Also included on the Gardner master plan is a 64-acre parcel of land devoted to a 34-acre regional shopping center and to a 30-acre area devoted to private office buildings. This area comprises the northeast corner of Hill Farms and it is bounded by Regent Street to the south, N. Segoe Road to the west, University Avenue to the north, and N. Midvale Boulevard to the east. The designs of all but two of the buildings that were subsequently built in this area are various examples of the Contemporary style and almost all of them were architect-designed. This area was planned so that small and medium size private office buildings could be located between the north side of Regent Street and Heather Crest located at the south end of Hilldale Shopping Center, and also along the east side of N. Segoe Road from Regent Street north to University Avenue. Each of these buildings is freestanding, not more than three-stories-tall, and each is surrounded by some mown lawn and ornamental plantings as well as hard-surfaced parking lots. Eventually there were at least twenty-three privately constructed commercial buildings and a post office building (extant but altered) located within this area along with the original 250,000 square foot Hilldale Shopping Center, which was completed in 1962. The portion of this area that is located south of Heather Crest Drive is still largely intact today; it contains several buildings of architectural significance, and has been included within the boundaries of the University Hill Farms Historic District as a result. The area to the north of it, however, has now been greatly altered and no longer retains integrity. Hilldale Shopping Center is still the retail heart of this area but it has since been enlarged and remodeled and no longer retains its historic appearance. In addition, most of the original commercial buildings that were located north of Kelab Drive/Heather Crest in this area have now been demolished and recently replaced either with new, larger commercial buildings or with new, larger apartment buildings and condominium towers.

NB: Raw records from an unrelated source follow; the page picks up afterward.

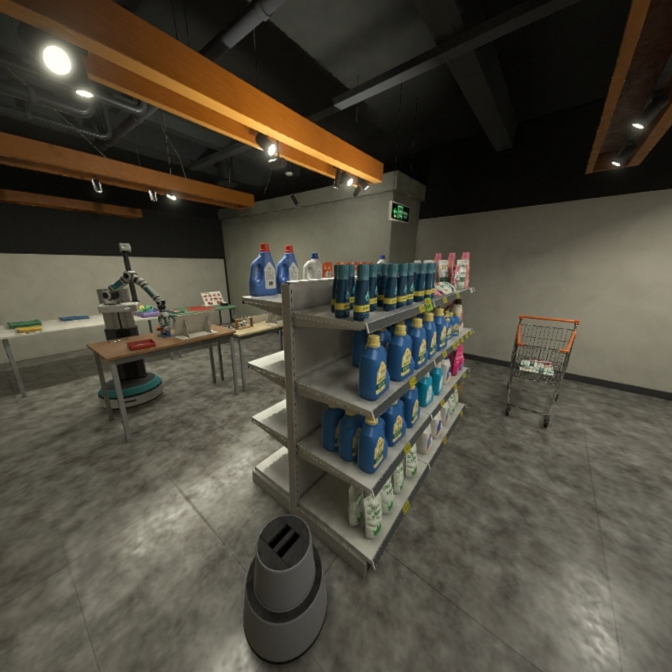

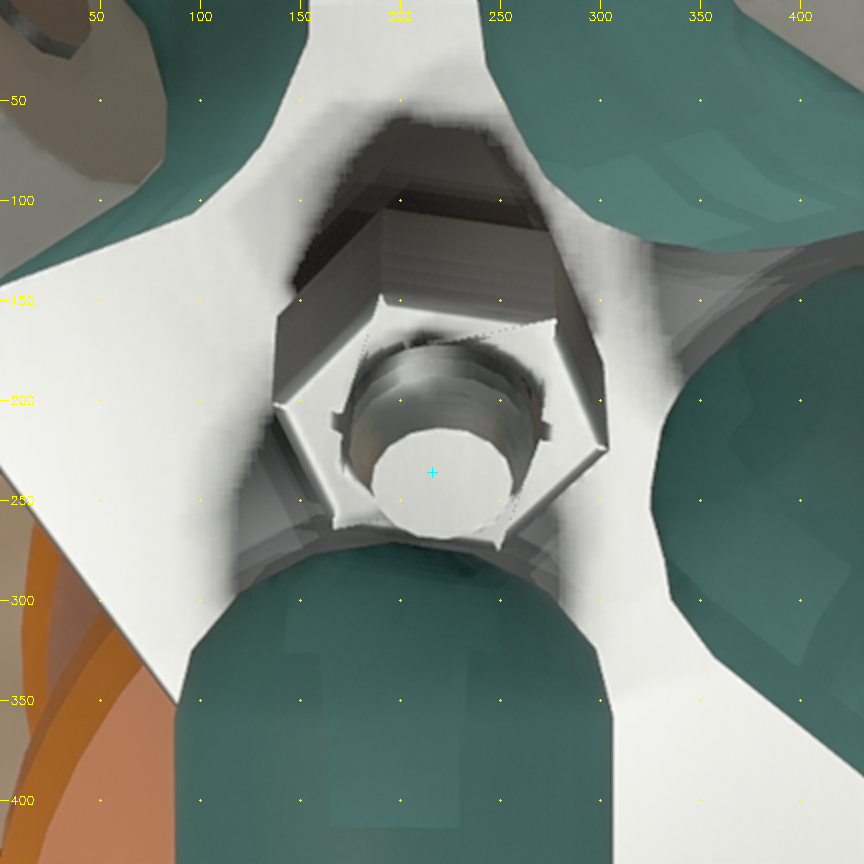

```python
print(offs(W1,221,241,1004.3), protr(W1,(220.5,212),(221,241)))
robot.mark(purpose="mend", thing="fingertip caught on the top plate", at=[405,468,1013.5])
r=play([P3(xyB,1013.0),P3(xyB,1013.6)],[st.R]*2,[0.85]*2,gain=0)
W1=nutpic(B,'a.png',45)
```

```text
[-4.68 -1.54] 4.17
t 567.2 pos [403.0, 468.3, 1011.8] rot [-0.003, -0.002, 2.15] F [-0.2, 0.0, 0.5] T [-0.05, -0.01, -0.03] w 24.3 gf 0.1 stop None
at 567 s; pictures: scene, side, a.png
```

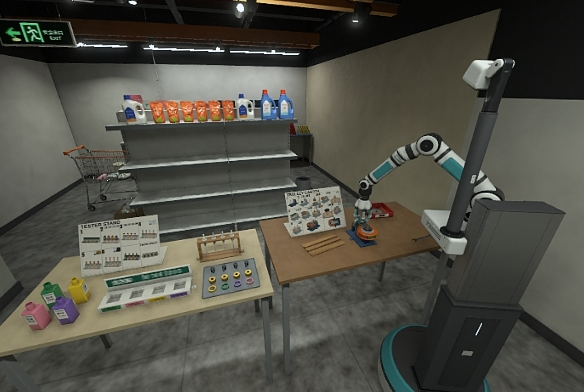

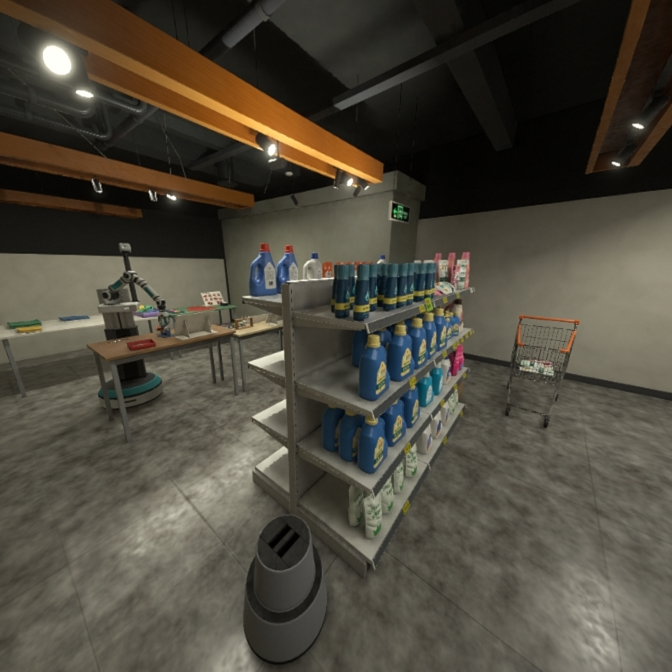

In addition to the Hill Farms area’s privately owned office buildings, the Gardner master plan also included a 30-acre parcel bounded by University Avenue to the north, N. Segoe Road to the east, Sheboygan Avenue to the south, and N. Eau Claire Avenue to the west that was set aside as the location for what were originally intended to be two large high-rise state office buildings. The first of these nine-story-tall Contemporary style buildings was completed in 1963. However, subsequent changes in state policy meant that only one of the proposed high rise towers was built; the surplus land was eventually sold by the state and a private office building constructed. Because of the deviation from the original master plan for this area, this entire parcel is not considered to contribute to understanding of the plan and is drawn out of the boundary.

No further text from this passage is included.